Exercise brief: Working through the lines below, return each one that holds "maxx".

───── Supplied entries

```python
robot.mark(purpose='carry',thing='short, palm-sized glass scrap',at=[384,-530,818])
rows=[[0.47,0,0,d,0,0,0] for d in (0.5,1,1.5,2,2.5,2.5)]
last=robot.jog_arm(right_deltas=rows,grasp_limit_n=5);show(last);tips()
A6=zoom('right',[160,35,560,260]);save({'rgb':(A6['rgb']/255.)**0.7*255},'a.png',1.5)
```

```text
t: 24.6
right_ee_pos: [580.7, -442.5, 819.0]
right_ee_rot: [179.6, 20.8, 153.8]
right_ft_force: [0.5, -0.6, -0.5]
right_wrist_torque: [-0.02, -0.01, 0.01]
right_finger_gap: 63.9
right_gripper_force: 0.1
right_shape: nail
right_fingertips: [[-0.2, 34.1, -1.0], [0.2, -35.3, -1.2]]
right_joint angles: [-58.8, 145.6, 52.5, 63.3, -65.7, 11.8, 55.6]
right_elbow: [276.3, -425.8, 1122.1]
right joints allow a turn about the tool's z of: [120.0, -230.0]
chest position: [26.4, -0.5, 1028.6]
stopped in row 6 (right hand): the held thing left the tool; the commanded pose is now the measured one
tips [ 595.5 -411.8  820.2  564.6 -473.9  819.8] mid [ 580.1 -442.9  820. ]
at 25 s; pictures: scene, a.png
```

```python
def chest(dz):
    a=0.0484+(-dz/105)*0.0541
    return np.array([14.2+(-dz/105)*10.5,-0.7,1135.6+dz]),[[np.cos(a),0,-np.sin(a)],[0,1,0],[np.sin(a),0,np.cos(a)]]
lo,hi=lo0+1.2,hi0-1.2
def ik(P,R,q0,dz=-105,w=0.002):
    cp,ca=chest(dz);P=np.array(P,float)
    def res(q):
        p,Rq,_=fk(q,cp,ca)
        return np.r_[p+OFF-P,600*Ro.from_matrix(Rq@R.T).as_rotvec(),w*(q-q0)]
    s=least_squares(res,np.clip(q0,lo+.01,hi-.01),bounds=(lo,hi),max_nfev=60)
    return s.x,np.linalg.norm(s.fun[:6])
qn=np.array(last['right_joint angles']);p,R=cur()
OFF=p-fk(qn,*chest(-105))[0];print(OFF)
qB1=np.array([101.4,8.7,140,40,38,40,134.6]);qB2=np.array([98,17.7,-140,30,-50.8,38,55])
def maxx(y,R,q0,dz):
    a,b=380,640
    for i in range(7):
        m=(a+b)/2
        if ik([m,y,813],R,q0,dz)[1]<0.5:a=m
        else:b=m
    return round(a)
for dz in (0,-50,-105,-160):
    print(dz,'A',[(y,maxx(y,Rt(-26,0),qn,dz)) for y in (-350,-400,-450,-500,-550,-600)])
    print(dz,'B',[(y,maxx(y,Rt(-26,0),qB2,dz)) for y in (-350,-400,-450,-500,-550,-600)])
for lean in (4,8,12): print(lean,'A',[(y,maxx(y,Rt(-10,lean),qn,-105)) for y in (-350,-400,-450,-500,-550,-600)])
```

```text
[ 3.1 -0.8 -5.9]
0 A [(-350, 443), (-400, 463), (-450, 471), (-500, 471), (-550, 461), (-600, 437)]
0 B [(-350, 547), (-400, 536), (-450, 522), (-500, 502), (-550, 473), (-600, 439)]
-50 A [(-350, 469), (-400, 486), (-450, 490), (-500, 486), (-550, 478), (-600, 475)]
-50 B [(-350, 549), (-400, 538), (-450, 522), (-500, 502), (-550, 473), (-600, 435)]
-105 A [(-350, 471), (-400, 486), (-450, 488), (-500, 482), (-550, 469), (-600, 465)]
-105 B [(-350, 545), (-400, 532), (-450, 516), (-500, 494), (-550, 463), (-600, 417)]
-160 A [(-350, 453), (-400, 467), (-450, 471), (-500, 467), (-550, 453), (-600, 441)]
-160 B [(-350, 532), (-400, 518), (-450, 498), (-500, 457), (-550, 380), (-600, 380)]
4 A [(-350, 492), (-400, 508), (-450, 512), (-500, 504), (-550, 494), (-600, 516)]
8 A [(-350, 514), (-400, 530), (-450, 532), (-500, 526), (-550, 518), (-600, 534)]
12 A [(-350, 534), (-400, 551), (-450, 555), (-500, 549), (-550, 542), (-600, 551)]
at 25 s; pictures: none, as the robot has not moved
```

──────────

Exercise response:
def maxx(y,R,q0,dz):
    print(dz,'A',[(y,maxx(y,Rt(-26,0),qn,dz)) for y in (-350,-400,-450,-500,-550,-600)])
    print(dz,'B',[(y,maxx(y,Rt(-26,0),qB2,dz)) for y in (-350,-400,-450,-500,-550,-600)])
for lean in (4,8,12): print(lean,'A',[(y,maxx(y,Rt(-10,lean),qn,-105)) for y in (-350,-400,-450,-500,-550,-600)])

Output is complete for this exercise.